Modern platforms like S/4HANA and Dynamics 365 expose clean APIs, but many ERP landscapes also include older or heavily customized systems with no usable endpoints. For those, we build connectors against whatever interface exists, use a middleware layer to normalize data across modules, and fall back to other integration methods only when no API is available. Mapping a natural-language request to the right ERP action is configuration work that has to be maintained as business rules change, so we scope that ongoing maintenance into every engagement instead of treating the integration as one-and-done.
Most enterprises already run demand forecasting, predictive analytics, and RPA or workflow automation alongside the ERP, and a chatbot that ignores them either duplicates their logic or works against it. We treat those systems as additional tools the agent can call, so it surfaces an existing forecast or triggers an established automation rather than reinventing it, and it respects the guardrails those tools already enforce.

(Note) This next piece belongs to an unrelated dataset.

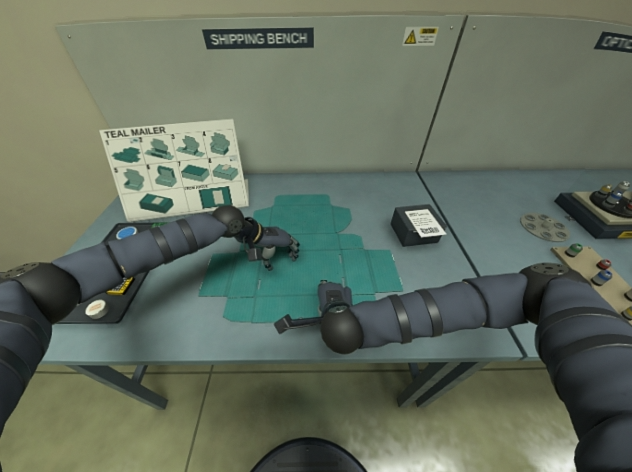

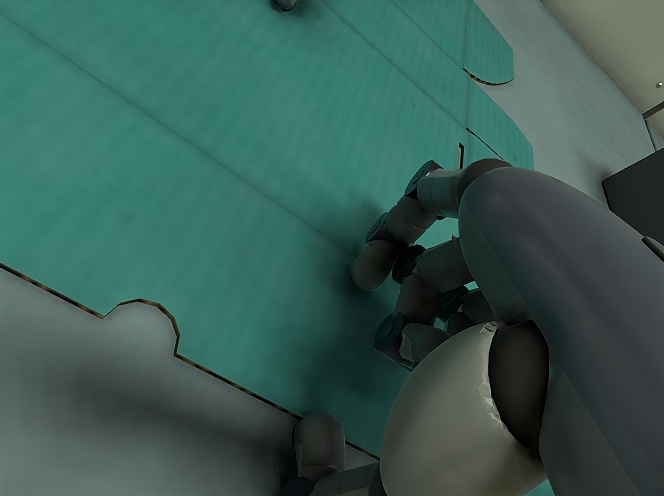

Interactive assistants have to feel instant, and real-time ERP lookups under heavy concurrency can strain both the ERP and the model. This is one reason we use a custom architecture rather than a heavier orchestration tool: it lets us choose fine-tuned or smaller models where they are fast enough, cache and reuse frequent lookups, and run independent ReAct actions asynchronously so a multi-part answer does not block on the slowest call.
LLMs are strong at single-step retrieval and reasoning but weaker at long, multi-leg transactions and exact calculations. We keep the model in the role it does well, planning and orchestrating, and defer precise computation to the ERP itself. Totals, tax, and availability math are returned by the ERP engine, not inferred by the model, and high-stakes writes are confirmed with the user before they commit.
A chatbot that is wrong once, or that feels like a black box, gets abandoned. We design for trust: answers cite their source, the assistant has clear escalation paths to a human or a power user when it cannot help, and it is upfront about what it did and did not do. The goal is a tool people rely on for routine questions, not one they have to double-check.
This chatbot pipeline strategy enables our chatbots to instantly and comprehensively answer very complex queries that you get from users and employees. By combining the awesome question-answering power of modern LLMs with real-time dynamic information from your existing ERP systems and static knowledge from other sources, our chatbots provide unprecedented insights into business operations in real time, greater operational efficiency, and unparalleled productivity in business interactions.